Ich bin der Auffassung, wir müssen unsere Produktion noch ganz erheblich ausweiten, nicht zuletzt deswegen — —
— Wie ich es machen will? Das werde ich Ihnen sagen. Nur ein kleines Beispiel, Herr Kollege; hören Sie einen kleinen Moment her: Es ist geradezu jämmerlich, wenn man von Produktions- ausweitungen redet und dann sagt: zunächst einmal müssen wir unsere Kohlenförderung ordentlich steigern, um dann ein Investitionshilfegesetz zusammenzuschustern, das die lächerliche Summe von einer Milliarde DM auf die Beine stellen soll. Das ad eins.
Die Notwendigkeit einer Ausweitung unseres Industrievolumens kann doch schon deswegen nicht bestritten werden, weil — wie auch Sie wissen — es in Deutschland noch Hunderttausende von Menschen gibt, die nicht auf Grund irgendwelcher konjunktureller Auswirkungen arbeitslos sind, sondern deswegen, weil sie seit Beendigung dieses Krieges überhaupt noch keinen richtigen Arbeitsplatz gehabt haben; es müssen vielmehr erst welche geschaffen werden.

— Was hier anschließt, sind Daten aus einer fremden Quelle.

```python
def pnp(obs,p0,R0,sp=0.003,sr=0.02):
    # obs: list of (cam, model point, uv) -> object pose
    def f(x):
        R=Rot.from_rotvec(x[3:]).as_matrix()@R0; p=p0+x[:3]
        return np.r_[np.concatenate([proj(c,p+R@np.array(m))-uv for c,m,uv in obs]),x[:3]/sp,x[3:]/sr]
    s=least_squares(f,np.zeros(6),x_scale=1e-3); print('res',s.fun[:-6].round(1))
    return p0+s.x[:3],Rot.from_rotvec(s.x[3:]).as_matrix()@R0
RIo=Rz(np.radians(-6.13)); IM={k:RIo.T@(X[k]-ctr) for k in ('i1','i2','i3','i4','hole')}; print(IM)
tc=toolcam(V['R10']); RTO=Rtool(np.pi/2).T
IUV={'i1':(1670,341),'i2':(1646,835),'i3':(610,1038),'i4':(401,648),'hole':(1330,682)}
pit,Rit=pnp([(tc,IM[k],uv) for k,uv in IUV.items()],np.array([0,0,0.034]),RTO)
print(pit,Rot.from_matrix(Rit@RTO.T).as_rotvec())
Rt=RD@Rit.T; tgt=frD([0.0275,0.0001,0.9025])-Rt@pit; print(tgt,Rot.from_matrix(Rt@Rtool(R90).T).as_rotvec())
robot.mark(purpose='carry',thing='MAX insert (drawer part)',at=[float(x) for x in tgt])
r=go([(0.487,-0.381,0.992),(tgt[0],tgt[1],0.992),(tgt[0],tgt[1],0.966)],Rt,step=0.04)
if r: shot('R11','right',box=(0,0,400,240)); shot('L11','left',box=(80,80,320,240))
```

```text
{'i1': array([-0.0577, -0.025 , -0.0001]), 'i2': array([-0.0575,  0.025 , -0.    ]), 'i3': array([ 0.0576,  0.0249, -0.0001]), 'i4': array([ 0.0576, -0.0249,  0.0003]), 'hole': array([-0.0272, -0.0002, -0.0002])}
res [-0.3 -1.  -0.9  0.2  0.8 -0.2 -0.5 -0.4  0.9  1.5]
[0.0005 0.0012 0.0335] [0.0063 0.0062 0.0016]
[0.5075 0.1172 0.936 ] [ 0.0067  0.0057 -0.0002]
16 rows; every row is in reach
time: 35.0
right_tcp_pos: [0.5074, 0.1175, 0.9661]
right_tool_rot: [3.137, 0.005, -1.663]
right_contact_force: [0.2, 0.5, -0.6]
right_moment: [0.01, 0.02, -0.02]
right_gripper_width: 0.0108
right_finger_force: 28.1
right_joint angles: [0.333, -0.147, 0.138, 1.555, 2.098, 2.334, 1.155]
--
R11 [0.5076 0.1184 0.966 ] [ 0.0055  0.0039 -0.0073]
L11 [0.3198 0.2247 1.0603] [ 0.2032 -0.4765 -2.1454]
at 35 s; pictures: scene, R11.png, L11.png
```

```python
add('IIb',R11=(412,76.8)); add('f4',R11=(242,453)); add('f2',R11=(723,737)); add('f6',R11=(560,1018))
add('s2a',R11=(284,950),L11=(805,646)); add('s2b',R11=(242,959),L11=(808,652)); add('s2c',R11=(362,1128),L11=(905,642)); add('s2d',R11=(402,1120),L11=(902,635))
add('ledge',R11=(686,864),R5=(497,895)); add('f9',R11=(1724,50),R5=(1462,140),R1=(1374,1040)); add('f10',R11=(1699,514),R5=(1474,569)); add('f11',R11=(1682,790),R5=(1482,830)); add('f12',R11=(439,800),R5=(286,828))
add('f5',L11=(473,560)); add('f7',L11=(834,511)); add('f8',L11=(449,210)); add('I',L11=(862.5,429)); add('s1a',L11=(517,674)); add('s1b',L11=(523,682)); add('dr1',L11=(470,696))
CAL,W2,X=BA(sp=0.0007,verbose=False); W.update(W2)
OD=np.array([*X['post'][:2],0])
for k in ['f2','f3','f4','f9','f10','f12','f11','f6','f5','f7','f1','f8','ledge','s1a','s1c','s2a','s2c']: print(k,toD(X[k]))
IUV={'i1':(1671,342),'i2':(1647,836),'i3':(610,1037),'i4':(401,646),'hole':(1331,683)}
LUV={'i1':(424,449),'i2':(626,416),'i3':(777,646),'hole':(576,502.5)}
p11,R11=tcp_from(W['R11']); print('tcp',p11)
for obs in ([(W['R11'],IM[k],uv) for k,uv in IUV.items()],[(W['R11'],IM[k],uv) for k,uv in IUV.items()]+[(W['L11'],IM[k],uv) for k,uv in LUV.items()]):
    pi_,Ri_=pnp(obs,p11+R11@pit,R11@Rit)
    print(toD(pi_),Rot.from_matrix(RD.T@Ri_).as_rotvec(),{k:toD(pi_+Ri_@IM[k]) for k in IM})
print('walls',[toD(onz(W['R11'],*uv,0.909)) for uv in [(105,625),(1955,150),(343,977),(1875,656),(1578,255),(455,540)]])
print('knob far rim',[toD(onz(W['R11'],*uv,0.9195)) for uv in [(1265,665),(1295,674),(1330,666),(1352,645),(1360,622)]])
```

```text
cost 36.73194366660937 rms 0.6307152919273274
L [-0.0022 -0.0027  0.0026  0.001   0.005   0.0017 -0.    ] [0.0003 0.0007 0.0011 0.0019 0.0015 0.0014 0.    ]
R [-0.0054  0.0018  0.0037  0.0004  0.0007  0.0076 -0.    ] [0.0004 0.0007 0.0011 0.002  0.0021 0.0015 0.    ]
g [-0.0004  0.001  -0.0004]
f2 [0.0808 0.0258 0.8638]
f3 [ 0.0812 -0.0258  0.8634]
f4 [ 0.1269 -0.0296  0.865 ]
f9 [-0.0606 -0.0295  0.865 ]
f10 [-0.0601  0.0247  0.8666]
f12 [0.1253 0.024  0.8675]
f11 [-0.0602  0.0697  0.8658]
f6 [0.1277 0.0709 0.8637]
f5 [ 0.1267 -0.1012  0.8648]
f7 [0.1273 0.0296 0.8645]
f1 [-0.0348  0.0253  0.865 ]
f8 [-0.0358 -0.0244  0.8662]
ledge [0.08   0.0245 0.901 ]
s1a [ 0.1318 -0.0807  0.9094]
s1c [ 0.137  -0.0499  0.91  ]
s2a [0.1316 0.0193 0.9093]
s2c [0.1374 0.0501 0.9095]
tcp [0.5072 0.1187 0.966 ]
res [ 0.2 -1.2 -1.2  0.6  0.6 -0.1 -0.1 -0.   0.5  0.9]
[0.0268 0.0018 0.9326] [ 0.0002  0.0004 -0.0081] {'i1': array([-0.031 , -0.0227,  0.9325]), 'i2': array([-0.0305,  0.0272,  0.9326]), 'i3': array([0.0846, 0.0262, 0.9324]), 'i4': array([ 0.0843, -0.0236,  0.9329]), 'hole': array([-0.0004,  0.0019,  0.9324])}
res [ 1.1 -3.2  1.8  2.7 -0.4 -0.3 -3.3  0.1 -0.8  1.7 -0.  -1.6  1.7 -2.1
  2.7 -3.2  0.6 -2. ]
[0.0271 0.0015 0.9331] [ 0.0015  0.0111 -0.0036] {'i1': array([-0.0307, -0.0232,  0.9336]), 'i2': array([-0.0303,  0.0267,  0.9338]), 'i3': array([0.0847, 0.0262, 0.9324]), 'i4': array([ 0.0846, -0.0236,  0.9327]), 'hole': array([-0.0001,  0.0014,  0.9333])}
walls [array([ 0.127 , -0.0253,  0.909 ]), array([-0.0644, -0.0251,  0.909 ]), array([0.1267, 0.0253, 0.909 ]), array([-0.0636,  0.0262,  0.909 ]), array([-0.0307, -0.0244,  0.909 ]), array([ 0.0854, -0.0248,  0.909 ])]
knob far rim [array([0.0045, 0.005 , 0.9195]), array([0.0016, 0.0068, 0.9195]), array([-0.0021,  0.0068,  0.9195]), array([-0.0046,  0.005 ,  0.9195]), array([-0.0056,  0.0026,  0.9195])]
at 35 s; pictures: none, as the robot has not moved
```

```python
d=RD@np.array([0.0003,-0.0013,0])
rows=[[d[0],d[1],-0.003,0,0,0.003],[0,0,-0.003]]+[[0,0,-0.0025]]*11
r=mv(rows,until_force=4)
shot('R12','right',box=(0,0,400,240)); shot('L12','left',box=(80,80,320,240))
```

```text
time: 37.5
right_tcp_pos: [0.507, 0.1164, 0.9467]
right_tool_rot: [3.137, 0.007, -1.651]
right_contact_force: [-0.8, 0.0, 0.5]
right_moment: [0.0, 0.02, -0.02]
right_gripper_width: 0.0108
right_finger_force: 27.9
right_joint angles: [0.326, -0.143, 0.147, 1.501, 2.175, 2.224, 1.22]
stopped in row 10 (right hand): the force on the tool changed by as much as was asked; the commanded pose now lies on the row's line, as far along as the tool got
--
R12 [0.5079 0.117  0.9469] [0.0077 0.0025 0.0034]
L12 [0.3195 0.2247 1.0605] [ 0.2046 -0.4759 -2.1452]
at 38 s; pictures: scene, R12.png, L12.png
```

— Doch, das ging aus dem Generaltenor Ihrer Äußerungen zweifelsfrei hervor,
um so mehr, wenn Sie mir sagen: Ist es denn möglich, ist es denn notwendig, die Produktion zu erweitern?
— Nein! Die ganze Situation wird sich für uns
— für Sie auch nicht, Herr Schütz — nach unserer Auffassung nicht bessern, wenn man uns, Deutschland, zu dem auch Sie gehören, Herr Schütz,
nicht die Möglichkeiten läßt, unsere Dinge hier in einer Art zu regeln, wie sie auf Grund der Besonderheiten geregelt werden müssen, die sich aus den Kriegsauswirkungen ergeben, denen andere nicht unterliegen. Herr Kollege Schütz, Sie, der Sie im Vertriebenenausschuß und im Lastenausgleichsausschuß tätig sind, wissen j a ein besonderes Lied davon zu singen, wie dringend notwendig es ist, daß gerade auf diesem Gebiet neue Möglichkeiten der wirtschaftlichen Betätigung geschaffen werden. Diese Ausweitung unseres Feldes, auf dem wir uns wirtschaftlich betätigen können, läuft aber — und das ist in der französischen Kammer die Generallinie gewesen — den Interessen Frankreichs einigermaßen entgegen.
Wenn Sie meine Redezeit mit denen meiner Vorredner vergleichen, z. B. mit den kommunistischen Filibustern, komme ich noch einigermaßen gut dabei weg.
Zum Schluß folgende Feststellung: Dem Vertrag, wie er hier vorliegt, können wir unsere Zustimmung nicht geben.
Wir hoffen, daß Sie dafür unserem Abänderungsantrage zustimmen, der uns die Möglichkeit öffnet, aus diesem Konzept in dem Augenblick auszuscheiden, wo wir feststellen, daß es für uns nicht zu verantworten wäre.